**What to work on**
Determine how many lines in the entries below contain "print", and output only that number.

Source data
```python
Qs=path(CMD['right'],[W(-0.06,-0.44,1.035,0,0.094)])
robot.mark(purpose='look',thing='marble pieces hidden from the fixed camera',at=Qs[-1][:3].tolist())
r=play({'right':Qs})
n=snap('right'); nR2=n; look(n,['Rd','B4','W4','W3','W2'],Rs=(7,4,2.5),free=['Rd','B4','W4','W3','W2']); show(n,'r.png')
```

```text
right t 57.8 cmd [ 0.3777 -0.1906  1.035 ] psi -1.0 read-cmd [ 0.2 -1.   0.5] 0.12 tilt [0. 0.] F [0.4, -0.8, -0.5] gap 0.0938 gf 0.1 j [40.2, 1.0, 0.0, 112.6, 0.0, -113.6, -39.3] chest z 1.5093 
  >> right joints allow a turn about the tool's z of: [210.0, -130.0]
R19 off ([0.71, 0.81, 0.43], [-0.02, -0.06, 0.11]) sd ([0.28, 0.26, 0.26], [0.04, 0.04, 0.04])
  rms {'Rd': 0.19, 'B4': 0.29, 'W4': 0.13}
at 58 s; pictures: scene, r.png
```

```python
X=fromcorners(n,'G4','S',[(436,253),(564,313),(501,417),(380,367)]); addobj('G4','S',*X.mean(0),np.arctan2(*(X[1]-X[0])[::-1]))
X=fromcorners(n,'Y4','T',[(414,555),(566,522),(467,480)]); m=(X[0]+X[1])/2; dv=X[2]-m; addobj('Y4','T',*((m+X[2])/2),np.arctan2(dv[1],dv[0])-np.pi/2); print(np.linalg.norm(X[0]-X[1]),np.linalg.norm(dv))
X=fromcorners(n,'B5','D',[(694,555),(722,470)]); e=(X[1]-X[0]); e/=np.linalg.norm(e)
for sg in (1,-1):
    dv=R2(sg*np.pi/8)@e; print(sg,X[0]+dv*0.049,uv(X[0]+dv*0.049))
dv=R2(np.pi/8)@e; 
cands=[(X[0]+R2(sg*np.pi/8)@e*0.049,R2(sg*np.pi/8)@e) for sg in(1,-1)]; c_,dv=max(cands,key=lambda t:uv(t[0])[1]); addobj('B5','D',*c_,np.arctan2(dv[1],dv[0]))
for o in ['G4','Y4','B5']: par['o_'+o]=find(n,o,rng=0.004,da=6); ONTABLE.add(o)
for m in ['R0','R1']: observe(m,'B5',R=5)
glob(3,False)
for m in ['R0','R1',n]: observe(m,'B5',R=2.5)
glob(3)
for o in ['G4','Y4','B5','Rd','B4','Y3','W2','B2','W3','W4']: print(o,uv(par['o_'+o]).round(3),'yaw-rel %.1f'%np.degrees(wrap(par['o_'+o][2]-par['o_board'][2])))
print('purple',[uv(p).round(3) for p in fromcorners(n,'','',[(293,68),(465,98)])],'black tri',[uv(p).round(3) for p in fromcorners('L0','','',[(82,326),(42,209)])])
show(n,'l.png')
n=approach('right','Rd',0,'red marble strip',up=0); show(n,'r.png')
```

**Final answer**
4